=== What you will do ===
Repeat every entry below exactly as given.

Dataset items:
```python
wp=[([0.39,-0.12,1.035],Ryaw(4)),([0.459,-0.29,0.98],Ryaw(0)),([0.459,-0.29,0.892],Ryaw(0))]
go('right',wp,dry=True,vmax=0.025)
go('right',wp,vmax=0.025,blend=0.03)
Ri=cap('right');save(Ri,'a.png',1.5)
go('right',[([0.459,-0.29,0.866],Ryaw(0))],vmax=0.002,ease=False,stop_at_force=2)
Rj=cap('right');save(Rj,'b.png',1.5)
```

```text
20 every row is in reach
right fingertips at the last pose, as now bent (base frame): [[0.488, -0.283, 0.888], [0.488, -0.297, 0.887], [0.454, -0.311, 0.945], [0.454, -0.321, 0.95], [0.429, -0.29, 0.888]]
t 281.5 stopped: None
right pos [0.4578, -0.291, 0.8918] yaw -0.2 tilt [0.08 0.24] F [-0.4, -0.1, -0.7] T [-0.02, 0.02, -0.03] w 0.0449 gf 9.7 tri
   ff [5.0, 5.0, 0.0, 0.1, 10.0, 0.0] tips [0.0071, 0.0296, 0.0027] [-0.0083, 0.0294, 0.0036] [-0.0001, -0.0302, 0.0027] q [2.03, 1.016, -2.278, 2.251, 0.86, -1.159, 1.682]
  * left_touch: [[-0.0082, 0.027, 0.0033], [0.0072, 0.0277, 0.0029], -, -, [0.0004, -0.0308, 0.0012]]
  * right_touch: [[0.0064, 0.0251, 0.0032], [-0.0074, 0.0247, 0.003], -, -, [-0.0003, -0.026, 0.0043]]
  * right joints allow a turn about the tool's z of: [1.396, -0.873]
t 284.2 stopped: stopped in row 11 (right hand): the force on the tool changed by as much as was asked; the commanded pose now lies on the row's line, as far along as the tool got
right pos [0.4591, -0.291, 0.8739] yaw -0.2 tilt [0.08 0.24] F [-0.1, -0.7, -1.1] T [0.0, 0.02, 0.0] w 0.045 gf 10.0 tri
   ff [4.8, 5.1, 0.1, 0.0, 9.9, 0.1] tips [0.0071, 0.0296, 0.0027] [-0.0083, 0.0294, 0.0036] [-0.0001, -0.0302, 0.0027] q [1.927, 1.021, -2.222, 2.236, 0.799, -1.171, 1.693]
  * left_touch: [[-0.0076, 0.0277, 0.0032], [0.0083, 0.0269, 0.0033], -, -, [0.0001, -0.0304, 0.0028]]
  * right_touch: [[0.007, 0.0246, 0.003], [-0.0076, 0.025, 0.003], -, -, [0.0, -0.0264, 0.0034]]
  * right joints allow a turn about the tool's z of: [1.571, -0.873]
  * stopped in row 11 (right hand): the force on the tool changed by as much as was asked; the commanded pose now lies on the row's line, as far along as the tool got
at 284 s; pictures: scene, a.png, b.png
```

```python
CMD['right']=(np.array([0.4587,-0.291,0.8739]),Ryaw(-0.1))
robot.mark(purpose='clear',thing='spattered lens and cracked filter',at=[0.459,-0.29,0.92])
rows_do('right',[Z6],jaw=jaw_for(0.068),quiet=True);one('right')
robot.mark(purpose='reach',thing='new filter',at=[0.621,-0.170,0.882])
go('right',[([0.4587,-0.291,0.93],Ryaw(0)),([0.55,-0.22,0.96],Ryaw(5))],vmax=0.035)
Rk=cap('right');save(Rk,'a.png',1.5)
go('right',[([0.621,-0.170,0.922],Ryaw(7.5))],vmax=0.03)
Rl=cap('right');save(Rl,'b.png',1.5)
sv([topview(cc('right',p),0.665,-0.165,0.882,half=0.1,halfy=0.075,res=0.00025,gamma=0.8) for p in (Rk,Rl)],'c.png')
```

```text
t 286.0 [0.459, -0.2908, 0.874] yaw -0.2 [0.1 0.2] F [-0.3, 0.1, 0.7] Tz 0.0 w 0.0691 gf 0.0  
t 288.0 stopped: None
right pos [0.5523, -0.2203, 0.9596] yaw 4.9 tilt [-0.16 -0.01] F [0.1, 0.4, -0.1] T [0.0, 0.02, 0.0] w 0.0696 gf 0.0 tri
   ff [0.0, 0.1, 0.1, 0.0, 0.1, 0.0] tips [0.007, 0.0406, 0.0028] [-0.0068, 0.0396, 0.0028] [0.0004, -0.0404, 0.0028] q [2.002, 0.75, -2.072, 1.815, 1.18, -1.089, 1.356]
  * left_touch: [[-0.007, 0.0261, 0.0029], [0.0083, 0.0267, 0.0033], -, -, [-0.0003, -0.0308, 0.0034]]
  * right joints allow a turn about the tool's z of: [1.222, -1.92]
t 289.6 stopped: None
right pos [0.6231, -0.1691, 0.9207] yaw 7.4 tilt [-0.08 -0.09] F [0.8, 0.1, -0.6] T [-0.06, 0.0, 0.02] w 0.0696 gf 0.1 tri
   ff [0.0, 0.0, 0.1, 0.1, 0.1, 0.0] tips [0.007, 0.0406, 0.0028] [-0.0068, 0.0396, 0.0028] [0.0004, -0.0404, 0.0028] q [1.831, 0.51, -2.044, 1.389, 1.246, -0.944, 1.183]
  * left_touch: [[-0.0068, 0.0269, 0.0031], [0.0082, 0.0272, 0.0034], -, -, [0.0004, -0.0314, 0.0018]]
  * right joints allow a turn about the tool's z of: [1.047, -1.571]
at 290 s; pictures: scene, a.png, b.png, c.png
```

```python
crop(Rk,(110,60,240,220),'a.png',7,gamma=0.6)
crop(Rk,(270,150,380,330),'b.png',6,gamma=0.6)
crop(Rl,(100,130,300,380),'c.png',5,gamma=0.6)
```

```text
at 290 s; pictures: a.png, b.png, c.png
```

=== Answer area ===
```python
wp=[([0.39,-0.12,1.035],Ryaw(4)),([0.459,-0.29,0.98],Ryaw(0)),([0.459,-0.29,0.892],Ryaw(0))]
go('right',wp,dry=True,vmax=0.025)
go('right',wp,vmax=0.025,blend=0.03)
Ri=cap('right');save(Ri,'a.png',1.5)
go('right',[([0.459,-0.29,0.866],Ryaw(0))],vmax=0.002,ease=False,stop_at_force=2)
Rj=cap('right');save(Rj,'b.png',1.5)
```

```text
20 every row is in reach
right fingertips at the last pose, as now bent (base frame): [[0.488, -0.283, 0.888], [0.488, -0.297, 0.887], [0.454, -0.311, 0.945], [0.454, -0.321, 0.95], [0.429, -0.29, 0.888]]
t 281.5 stopped: None
right pos [0.4578, -0.291, 0.8918] yaw -0.2 tilt [0.08 0.24] F [-0.4, -0.1, -0.7] T [-0.02, 0.02, -0.03] w 0.0449 gf 9.7 tri
   ff [5.0, 5.0, 0.0, 0.1, 10.0, 0.0] tips [0.0071, 0.0296, 0.0027] [-0.0083, 0.0294, 0.0036] [-0.0001, -0.0302, 0.0027] q [2.03, 1.016, -2.278, 2.251, 0.86, -1.159, 1.682]
  * left_touch: [[-0.0082, 0.027, 0.0033], [0.0072, 0.0277, 0.0029], -, -, [0.0004, -0.0308, 0.0012]]
  * right_touch: [[0.0064, 0.0251, 0.0032], [-0.0074, 0.0247, 0.003], -, -, [-0.0003, -0.026, 0.0043]]
  * right joints allow a turn about the tool's z of: [1.396, -0.873]
t 284.2 stopped: stopped in row 11 (right hand): the force on the tool changed by as much as was asked; the commanded pose now lies on the row's line, as far along as the tool got
right pos [0.4591, -0.291, 0.8739] yaw -0.2 tilt [0.08 0.24] F [-0.1, -0.7, -1.1] T [0.0, 0.02, 0.0] w 0.045 gf 10.0 tri
   ff [4.8, 5.1, 0.1, 0.0, 9.9, 0.1] tips [0.0071, 0.0296, 0.0027] [-0.0083, 0.0294, 0.0036] [-0.0001, -0.0302, 0.0027] q [1.927, 1.021, -2.222, 2.236, 0.799, -1.171, 1.693]
  * left_touch: [[-0.0076, 0.0277, 0.0032], [0.0083, 0.0269, 0.0033], -, -, [0.0001, -0.0304, 0.0028]]
  * right_touch: [[0.007, 0.0246, 0.003], [-0.0076, 0.025, 0.003], -, -, [0.0, -0.0264, 0.0034]]
  * right joints allow a turn about the tool's z of: [1.571, -0.873]
  * stopped in row 11 (right hand): the force on the tool changed by as much as was asked; the commanded pose now lies on the row's line, as far along as the tool got
at 284 s; pictures: scene, a.png, b.png
```

```python
CMD['right']=(np.array([0.4587,-0.291,0.8739]),Ryaw(-0.1))
robot.mark(purpose='clear',thing='spattered lens and cracked filter',at=[0.459,-0.29,0.92])
rows_do('right',[Z6],jaw=jaw_for(0.068),quiet=True);one('right')
robot.mark(purpose='reach',thing='new filter',at=[0.621,-0.170,0.882])
go('right',[([0.4587,-0.291,0.93],Ryaw(0)),([0.55,-0.22,0.96],Ryaw(5))],vmax=0.035)
Rk=cap('right');save(Rk,'a.png',1.5)
go('right',[([0.621,-0.170,0.922],Ryaw(7.5))],vmax=0.03)
Rl=cap('right');save(Rl,'b.png',1.5)
sv([topview(cc('right',p),0.665,-0.165,0.882,half=0.1,halfy=0.075,res=0.00025,gamma=0.8) for p in (Rk,Rl)],'c.png')
```

```text
t 286.0 [0.459, -0.2908, 0.874] yaw -0.2 [0.1 0.2] F [-0.3, 0.1, 0.7] Tz 0.0 w 0.0691 gf 0.0  
t 288.0 stopped: None
right pos [0.5523, -0.2203, 0.9596] yaw 4.9 tilt [-0.16 -0.01] F [0.1, 0.4, -0.1] T [0.0, 0.02, 0.0] w 0.0696 gf 0.0 tri
   ff [0.0, 0.1, 0.1, 0.0, 0.1, 0.0] tips [0.007, 0.0406, 0.0028] [-0.0068, 0.0396, 0.0028] [0.0004, -0.0404, 0.0028] q [2.002, 0.75, -2.072, 1.815, 1.18, -1.089, 1.356]
  * left_touch: [[-0.007, 0.0261, 0.0029], [0.0083, 0.0267, 0.0033], -, -, [-0.0003, -0.0308, 0.0034]]
  * right joints allow a turn about the tool's z of: [1.222, -1.92]
t 289.6 stopped: None
right pos [0.6231, -0.1691, 0.9207] yaw 7.4 tilt [-0.08 -0.09] F [0.8, 0.1, -0.6] T [-0.06, 0.0, 0.02] w 0.0696 gf 0.1 tri
   ff [0.0, 0.0, 0.1, 0.1, 0.1, 0.0] tips [0.007, 0.0406, 0.0028] [-0.0068, 0.0396, 0.0028] [0.0004, -0.0404, 0.0028] q [1.831, 0.51, -2.044, 1.389, 1.246, -0.944, 1.183]
  * left_touch: [[-0.0068, 0.0269, 0.0031], [0.0082, 0.0272, 0.0034], -, -, [0.0004, -0.0314, 0.0018]]
  * right joints allow a turn about the tool's z of: [1.047, -1.571]
at 290 s; pictures: scene, a.png, b.png, c.png
```

```python
crop(Rk,(110,60,240,220),'a.png',7,gamma=0.6)
crop(Rk,(270,150,380,330),'b.png',6,gamma=0.6)
crop(Rl,(100,130,300,380),'c.png',5,gamma=0.6)
```

```text
at 290 s; pictures: a.png, b.png, c.png
```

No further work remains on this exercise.